Muscle Cars :: September 2004

Love Birds

:: His and Hers ’70 Road Runners that Pack Punch

By 1970, Plymouth’s trend-setting economy muscle ar, the Road Runner, had gone upscale. No longer the equivalent of a taxicab on steroids, as had been the case at the time of the car’s 1968 debut, the B-body was now available with a wide variety of options and trim levels. So, while you could still get a stripped-down version for less than $2,900, most Road Runners that left Plymouth dealers in 1970 ended up with some options. However, only a handful received the level of order-blank action that the pair shown here did. Tommy and Tina White of Saukville, Wisconsin, own these “birds of a feather,” both of which were restored to perfection by Aloha Automotive Services, the muscle car restoration and sales company they own in the Midwest hinterland.

Both cars feature the engine-breathing fresh-air option whose time had come by 1970 — the Air Grabber. Detroit was no stranger when it came to hood scoops or graphics by 1970, but the fertile imaginations at Chrysler Engineering put two and two together when they came up with the bared teeth that appeared when the sinister flap on the hood opened. Though more form than function, the vacuum-operated trapdoor was a big hit on the boulevard.

Tina’s is on of only 429 convertibles produced that year. Painted TX9 Black Velvet with a white interior, it may have been a lucky person’s high school graduation present back in th day. Perhaps it was picked by someone who was originally hoping for a GTX convertible and couldn’t get one, since that particular model was not offered in 1970. Regardless, they don’t come tricked out much more than this example.

Well fortified in the drive line department, the car is powered by the 440-cid engine, topped with a trio of Holley two-barrels that love nothing more than drawing air into the confines of the engine. Behind the mill is a 727 TorqueFlite and 3.55 Sure-Grip in the differential.

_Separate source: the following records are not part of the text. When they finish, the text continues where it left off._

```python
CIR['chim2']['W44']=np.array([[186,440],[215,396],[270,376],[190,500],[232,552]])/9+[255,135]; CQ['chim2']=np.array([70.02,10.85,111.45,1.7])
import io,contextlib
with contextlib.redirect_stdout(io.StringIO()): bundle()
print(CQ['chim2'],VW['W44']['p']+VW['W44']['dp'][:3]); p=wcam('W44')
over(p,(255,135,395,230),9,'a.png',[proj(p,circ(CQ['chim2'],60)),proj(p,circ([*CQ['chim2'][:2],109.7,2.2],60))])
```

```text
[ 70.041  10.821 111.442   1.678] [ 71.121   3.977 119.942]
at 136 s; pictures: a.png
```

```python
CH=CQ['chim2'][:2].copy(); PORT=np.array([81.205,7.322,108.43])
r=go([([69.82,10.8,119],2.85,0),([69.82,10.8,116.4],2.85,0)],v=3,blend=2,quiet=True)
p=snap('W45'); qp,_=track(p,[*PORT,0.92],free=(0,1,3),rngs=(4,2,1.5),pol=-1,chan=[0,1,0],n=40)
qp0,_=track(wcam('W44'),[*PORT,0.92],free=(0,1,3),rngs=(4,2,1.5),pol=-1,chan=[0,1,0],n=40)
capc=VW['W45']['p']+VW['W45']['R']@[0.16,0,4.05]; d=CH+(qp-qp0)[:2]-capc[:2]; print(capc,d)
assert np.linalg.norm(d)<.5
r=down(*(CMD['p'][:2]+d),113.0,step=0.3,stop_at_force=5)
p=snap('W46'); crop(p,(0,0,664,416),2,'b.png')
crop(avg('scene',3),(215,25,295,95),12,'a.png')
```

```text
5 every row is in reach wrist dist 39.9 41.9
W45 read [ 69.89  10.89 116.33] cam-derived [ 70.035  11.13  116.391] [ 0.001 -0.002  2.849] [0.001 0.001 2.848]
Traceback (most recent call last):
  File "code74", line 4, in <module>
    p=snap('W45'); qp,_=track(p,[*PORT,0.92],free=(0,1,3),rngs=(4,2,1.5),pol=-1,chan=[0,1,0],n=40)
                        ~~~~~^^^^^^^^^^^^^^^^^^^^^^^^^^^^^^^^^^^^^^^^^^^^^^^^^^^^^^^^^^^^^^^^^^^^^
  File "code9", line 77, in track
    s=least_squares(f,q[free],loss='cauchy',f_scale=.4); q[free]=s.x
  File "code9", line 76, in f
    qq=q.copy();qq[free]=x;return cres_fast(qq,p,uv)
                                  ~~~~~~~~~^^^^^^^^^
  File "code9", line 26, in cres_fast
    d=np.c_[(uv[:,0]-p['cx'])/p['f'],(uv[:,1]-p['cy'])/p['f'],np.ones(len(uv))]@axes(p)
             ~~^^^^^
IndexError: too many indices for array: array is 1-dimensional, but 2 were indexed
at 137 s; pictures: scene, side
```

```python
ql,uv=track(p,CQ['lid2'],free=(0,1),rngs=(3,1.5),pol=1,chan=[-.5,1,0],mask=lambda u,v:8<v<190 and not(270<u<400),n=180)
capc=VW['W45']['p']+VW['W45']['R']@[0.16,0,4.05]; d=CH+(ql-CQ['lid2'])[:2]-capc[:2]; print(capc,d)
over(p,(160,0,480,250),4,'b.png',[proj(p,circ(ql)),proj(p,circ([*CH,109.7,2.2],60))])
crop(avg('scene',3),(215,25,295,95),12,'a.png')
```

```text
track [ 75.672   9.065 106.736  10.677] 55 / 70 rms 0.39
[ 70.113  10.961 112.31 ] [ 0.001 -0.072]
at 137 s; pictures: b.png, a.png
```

In 2002, Tommy White bought the car as a project in what could be nicely described as “rough” shape. The car had been subjected not just to the elements and rust, but to a botched clean-up by a prior owner who had pop-riveted a set of scarce original quarter panels right over the top of the rotting factory installed sheet metal.

So, the entire car was completely disassembled and restored in the couple’s shop. The engine machining was farmed out, but the iron lung was built in-house with minor upgrade, including an electronic ignition system and a replacement cam shaft. The car rides on a set of factory rallye wheels, which, with the other options the car has, boosted the purchase price from the Road Runner convertible base of $3,289 to somewhat above the $4,000 mark. Tommy admits this one is a keeper, and the no-expense-spared restoration is more to drive for fun than to use as a trailered-only show car. In one concession to modern life, the AM radio has been replaced by an Alpine sound unit cranking out 250 watts through six carefully masked speakers. It is Tina’s cruiser.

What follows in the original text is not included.